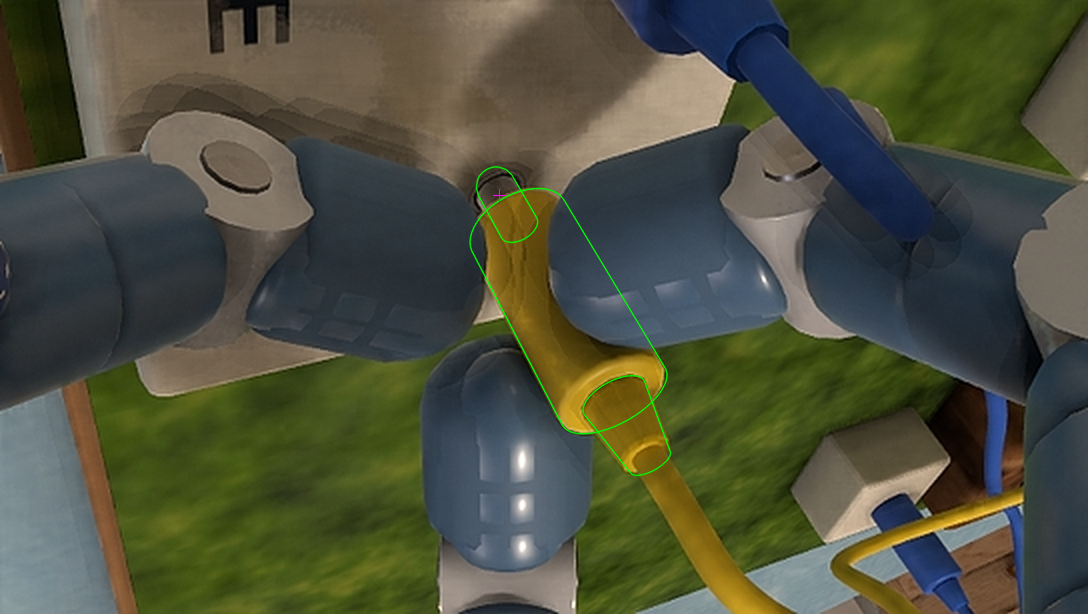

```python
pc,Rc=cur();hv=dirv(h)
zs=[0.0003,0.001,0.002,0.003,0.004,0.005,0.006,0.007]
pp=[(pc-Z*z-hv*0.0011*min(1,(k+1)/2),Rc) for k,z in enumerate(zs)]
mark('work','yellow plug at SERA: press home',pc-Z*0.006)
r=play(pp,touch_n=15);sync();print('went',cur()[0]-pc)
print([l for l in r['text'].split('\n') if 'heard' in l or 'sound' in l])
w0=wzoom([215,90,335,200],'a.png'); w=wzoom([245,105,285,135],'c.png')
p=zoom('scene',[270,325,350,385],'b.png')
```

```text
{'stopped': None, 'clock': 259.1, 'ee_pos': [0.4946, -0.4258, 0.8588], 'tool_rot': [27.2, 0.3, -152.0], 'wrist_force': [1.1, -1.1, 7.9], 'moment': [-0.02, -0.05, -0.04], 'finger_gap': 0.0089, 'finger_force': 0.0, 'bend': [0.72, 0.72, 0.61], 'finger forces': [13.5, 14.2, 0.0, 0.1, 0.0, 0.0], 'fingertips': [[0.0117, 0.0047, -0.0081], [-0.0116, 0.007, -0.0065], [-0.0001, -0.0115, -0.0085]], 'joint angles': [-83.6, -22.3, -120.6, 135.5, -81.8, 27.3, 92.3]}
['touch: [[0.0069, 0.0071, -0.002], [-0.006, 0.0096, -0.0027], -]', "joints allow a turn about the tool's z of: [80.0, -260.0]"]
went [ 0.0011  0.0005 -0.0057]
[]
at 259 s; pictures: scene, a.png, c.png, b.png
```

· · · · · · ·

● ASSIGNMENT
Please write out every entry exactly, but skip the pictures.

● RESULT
```python
pc,Rc=cur();hv=dirv(h)
zs=[0.0003,0.001,0.002,0.003,0.004,0.005,0.006,0.007]
pp=[(pc-Z*z-hv*0.0011*min(1,(k+1)/2),Rc) for k,z in enumerate(zs)]
mark('work','yellow plug at SERA: press home',pc-Z*0.006)
r=play(pp,touch_n=15);sync();print('went',cur()[0]-pc)
print([l for l in r['text'].split('\n') if 'heard' in l or 'sound' in l])
w0=wzoom([215,90,335,200],'a.png'); w=wzoom([245,105,285,135],'c.png')
p=zoom('scene',[270,325,350,385],'b.png')
```

```text
{'stopped': None, 'clock': 259.1, 'ee_pos': [0.4946, -0.4258, 0.8588], 'tool_rot': [27.2, 0.3, -152.0], 'wrist_force': [1.1, -1.1, 7.9], 'moment': [-0.02, -0.05, -0.04], 'finger_gap': 0.0089, 'finger_force': 0.0, 'bend': [0.72, 0.72, 0.61], 'finger forces': [13.5, 14.2, 0.0, 0.1, 0.0, 0.0], 'fingertips': [[0.0117, 0.0047, -0.0081], [-0.0116, 0.007, -0.0065], [-0.0001, -0.0115, -0.0085]], 'joint angles': [-83.6, -22.3, -120.6, 135.5, -81.8, 27.3, 92.3]}
['touch: [[0.0069, 0.0071, -0.002], [-0.006, 0.0096, -0.0027], -]', "joints allow a turn about the tool's z of: [80.0, -260.0]"]
went [ 0.0011  0.0005 -0.0057]
[]
at 259 s; pictures: scene, a.png, c.png, b.png
```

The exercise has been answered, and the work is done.